Doctors and medical practitioners are key to the survival of communities; however, they need to be supported with adequate infrastructure and supplies to provide aid to a larger audience. There is still a dire need to scale up the kind of healthcare facilities rural India has access to. The rural healthcare system is a work in progress and the collaborative efforts by corporates with Government together can pave the way for strengthening the quality of healthcare in India.
Swaran Singh, IAS (R) is the Chairman of the Srinivasan Services Trust (SST), the social arm of the TVS Motor Company since August, 2018. Before joining SST, Mr. Singh was into public service, where he worked for over three decades. He held significant portfolio in the Government of Tamil Nadu as the Corporation Commissioner in Trichy, District Collector of Tuticorin, and Chairman & MD of TWAD board and Chairman of TNEB. He retired from the Government of Tamil Nadu as Principal Secretary & Commissioner for Industries & Commerce.
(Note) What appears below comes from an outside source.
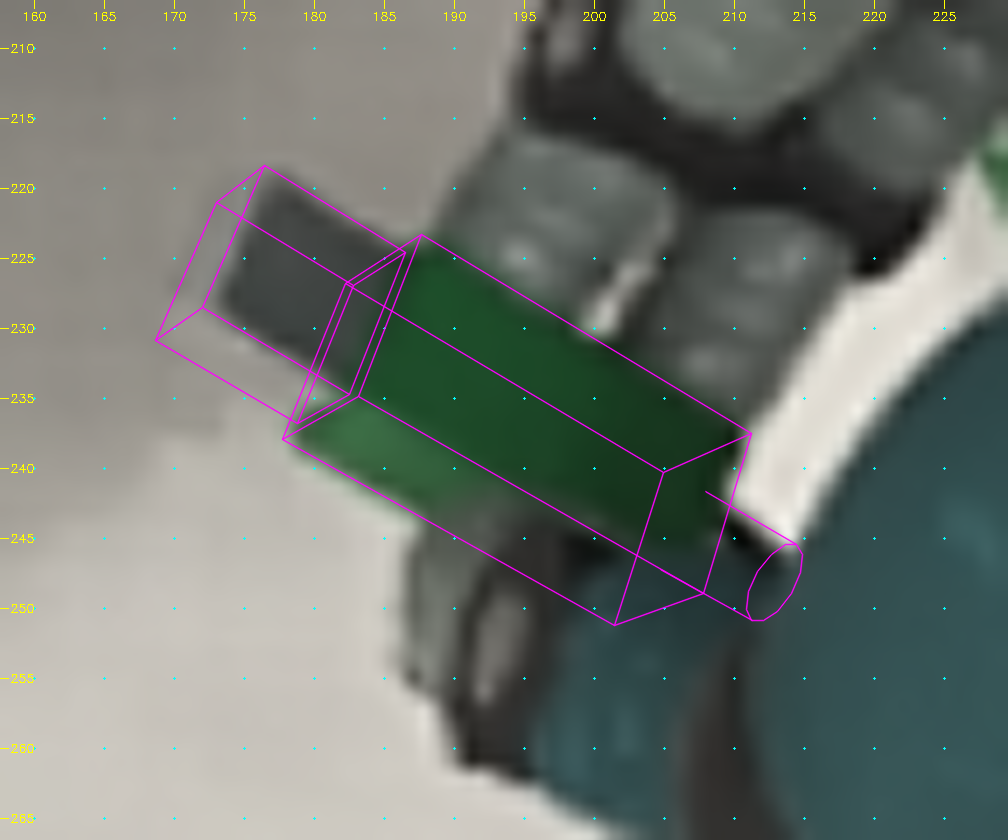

SST, founded in 1996, focuses on helping villages develop in a holistic and sustainable manner, creating self-reliant communities across six core areas: Economic Development, Health & Sanitation, Health, Infrastructure, Women Empowerment, Education and Environment. SST partners with government bodies, training institutions, NGOs and other policy makers in over five thousand villages across five states to develop skilled and ‘industry ready’ workforce in different sectors. SST works with government agencies to provide training to unemployed young men and women in project villages. Besides providing vocational training courses, SST also arranges for training in soft skills, language classes, etc. It offers 21 types of vocational training courses to the youth in the project villages. SST offers career guidance and counselling to high school graduates, while making them independent and financially able. The organization has conducted career guidance programmes in 843 high schools.